It is a new year and a great time to begin new, healthy habits and unload old, harmful tendencies. Most people plan or list resolutions for the year.  Some of those goals are giant-sized and others regarding their impact.  Others are strenuous and require great commitment as compared to some rather easily attained changes that are quite impactful.  In this and a subsequent blog I will address email and try to provide some useful tools to help you improve your email communications.

Undoubtedly, you have read multiple articles and documents on how to more effectively communicate via email.  Some have acronyms attached for more handy recollection.  Others are a list of tips – 10 or 15.  I can never remember those, though all informative and beneficial.

So, I have chosen a word that will hopefully help you write more careful, thoughtful and meaningful emails, tweets and texts.  That word is EASY.  It’s easy for me to remember and it is a short and descriptive word that whether used or not by you will not be “easily” forgotten – and that is the point.

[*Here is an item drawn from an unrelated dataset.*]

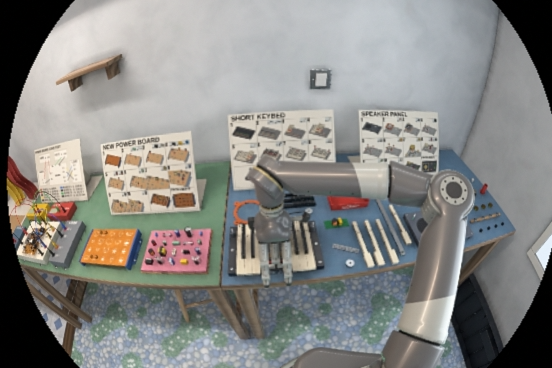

Edifying:  providing informative and supported information in an email is critical.  Begin with the Subject Line and continue throughout the document.    My subject line today – “Email should be EASY” hopefully grabbed your attention and compelled you to read it.  My intent is to make it helpful and informative for you and to back my claim of the goodness of EASY.  By using this acronym, I am attempting to support the claims and information provided. 

Accurate:  since I made this Cornerstone Moment up, I had to carefully consider content accuracy.  The letter that I thought the most about was Y and you will see in a moment that I have more to write about Y than any other.  I do believe that this information is accurate, though many other words or acronyms could be used, it was the first to come to my mind when thinking of discussing effective email communication.

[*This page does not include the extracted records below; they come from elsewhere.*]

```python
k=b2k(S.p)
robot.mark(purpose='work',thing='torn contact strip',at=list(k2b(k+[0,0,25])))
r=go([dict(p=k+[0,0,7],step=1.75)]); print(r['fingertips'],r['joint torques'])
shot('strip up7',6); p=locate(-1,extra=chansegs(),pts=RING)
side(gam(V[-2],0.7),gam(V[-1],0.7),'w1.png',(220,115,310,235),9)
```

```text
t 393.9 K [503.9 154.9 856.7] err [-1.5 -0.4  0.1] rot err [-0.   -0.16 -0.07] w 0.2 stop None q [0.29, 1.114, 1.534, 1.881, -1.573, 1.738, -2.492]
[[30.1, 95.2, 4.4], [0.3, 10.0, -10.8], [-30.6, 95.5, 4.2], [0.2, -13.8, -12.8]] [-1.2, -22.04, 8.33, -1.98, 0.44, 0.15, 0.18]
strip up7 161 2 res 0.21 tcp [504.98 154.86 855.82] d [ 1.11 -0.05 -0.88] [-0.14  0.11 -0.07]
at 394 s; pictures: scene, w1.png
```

Succinct:  email is a topic that is written about a great deal and though this write up is not as succinct as it could be, it is also not nearly as long as the topic begs it to be.  So, let’s always consider that you must resist the temptation of providing all that you may want to share in a single email.  You must make your point, but as we say in sales “Don’t sell past the close”.

You:  your email should be “you” through and through.  People who read it and know you should be able to hear you speaking the words and visualizing your facial expressions and body language.  When communicating with someone who does not know you, and if not being “you”, how will you communicate consistently through a series of emails, voice mail or face-to-face meetings? If writing as if someone else, you can bet your intentions will almost certainly be understood differently than intended. When you finally do meet that person or talk on the phone, the recipient will wonder whom that was communicating with them earlier, or perhaps if that person was genuine.   It is highly likely that each of us is guilty of this camouflage at some point in our lives.  I know that I have attempted “cleverism” (not a real word) in email before and then later read my message with both wonderment and embarrassment. Anyone else ever been there?

Be “you” and let them know that you are sincere, concerned, excited or whatever “succinct” message you want to send.  Edifying, Accurate, Succinct and You: EASY.  That’s it! Be informative and accurate and it will be “easy” to understand your email communication.